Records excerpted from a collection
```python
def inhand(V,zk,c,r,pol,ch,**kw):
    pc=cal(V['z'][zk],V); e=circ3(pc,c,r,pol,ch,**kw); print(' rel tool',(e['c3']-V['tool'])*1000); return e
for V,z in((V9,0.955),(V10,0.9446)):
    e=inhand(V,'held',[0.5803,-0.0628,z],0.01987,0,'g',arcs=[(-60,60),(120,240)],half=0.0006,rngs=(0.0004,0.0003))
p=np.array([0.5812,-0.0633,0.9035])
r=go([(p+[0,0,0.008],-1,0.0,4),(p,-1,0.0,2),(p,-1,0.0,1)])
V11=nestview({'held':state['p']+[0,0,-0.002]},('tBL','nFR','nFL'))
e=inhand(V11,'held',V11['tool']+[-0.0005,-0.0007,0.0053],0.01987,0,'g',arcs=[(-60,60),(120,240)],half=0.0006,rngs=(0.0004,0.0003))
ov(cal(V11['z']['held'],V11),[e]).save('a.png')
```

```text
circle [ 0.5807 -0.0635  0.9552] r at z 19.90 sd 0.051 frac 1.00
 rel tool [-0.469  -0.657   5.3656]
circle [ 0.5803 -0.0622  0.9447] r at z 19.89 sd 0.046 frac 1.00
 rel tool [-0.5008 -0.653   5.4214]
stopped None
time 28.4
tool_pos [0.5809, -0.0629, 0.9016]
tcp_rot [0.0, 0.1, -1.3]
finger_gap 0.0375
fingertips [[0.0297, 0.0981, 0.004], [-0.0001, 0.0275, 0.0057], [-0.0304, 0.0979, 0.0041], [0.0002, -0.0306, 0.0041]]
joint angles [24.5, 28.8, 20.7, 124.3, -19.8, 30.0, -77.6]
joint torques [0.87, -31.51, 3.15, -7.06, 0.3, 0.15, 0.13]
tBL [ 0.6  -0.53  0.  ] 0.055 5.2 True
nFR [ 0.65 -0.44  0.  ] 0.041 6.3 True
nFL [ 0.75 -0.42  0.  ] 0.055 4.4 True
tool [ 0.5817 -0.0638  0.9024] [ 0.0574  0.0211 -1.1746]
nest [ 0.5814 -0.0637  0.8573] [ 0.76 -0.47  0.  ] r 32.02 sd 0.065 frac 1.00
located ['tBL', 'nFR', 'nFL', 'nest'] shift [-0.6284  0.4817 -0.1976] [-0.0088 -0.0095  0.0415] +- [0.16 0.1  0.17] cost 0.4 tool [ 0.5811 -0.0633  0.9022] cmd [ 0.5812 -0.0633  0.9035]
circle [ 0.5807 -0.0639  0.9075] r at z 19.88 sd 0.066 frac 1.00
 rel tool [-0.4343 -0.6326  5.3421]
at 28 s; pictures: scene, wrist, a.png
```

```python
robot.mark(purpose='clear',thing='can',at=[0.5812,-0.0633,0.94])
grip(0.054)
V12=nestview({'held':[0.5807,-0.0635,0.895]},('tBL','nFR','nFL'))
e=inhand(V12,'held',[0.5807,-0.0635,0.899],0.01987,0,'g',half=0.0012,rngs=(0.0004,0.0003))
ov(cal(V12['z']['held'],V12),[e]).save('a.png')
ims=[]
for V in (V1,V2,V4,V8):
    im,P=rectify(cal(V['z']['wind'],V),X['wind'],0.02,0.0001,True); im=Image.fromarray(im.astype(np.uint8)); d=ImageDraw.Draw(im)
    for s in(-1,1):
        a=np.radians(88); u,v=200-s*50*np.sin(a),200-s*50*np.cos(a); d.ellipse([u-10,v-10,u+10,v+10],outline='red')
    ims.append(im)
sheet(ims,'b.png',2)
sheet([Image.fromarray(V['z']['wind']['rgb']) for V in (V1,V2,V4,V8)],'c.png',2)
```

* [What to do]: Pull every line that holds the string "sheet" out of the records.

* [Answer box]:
sheet(ims,'b.png',2)
sheet([Image.fromarray(V['z']['wind']['rgb']) for V in (V1,V2,V4,V8)],'c.png',2)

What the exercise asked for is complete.